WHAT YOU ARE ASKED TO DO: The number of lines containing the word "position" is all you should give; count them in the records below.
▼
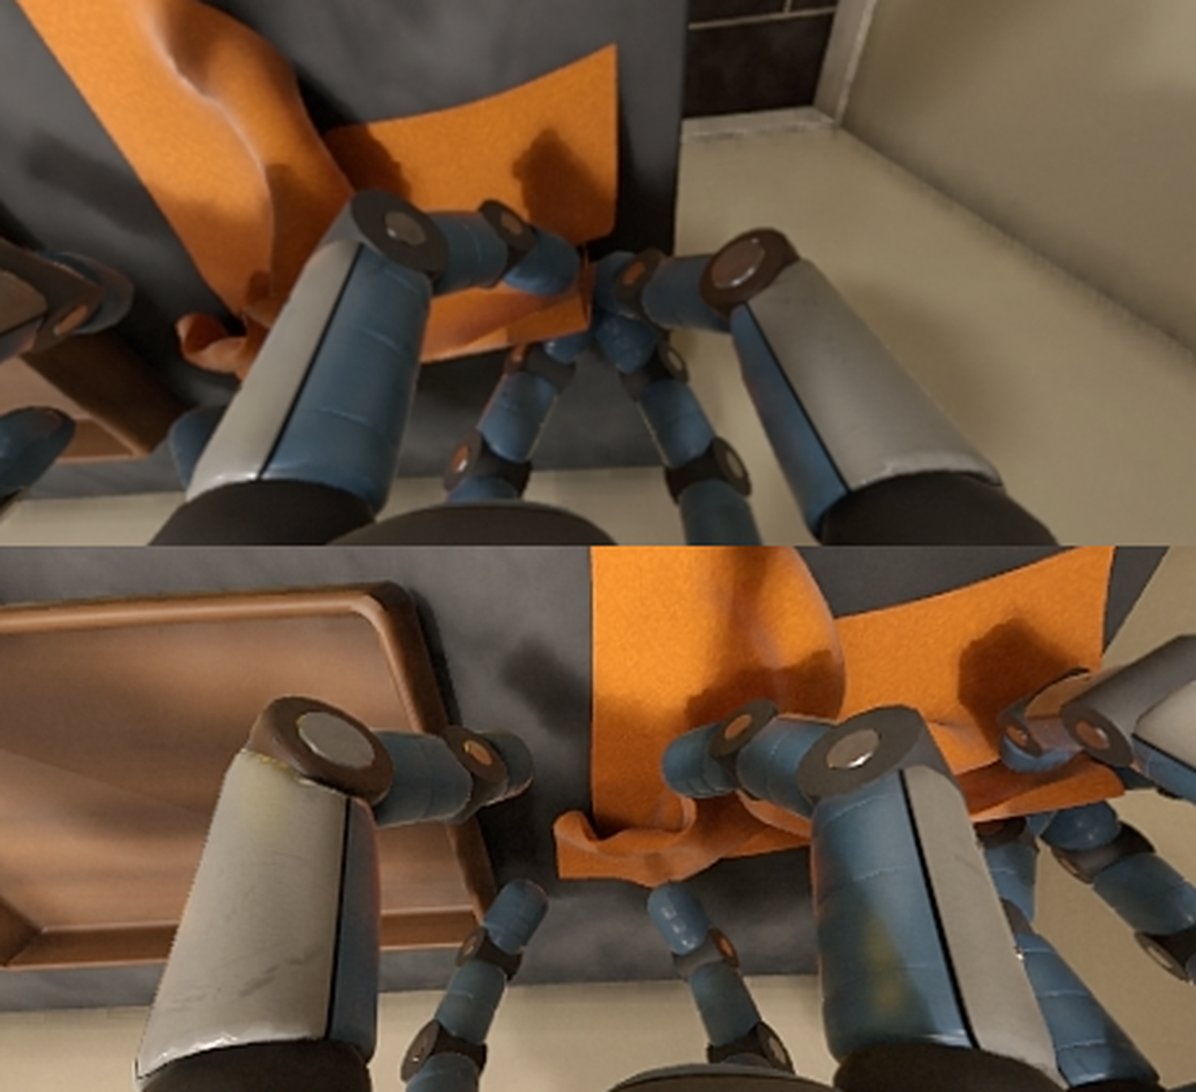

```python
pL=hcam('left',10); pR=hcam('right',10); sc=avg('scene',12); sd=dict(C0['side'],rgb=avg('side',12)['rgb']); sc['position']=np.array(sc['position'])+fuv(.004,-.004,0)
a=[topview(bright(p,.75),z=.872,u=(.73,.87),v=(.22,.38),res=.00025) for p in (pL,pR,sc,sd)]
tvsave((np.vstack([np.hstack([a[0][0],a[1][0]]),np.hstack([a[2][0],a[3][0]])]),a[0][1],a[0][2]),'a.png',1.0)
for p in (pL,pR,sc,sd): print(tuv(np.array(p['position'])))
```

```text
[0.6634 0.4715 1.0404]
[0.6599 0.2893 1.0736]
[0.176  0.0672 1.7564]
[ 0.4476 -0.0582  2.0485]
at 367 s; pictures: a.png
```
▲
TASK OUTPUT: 2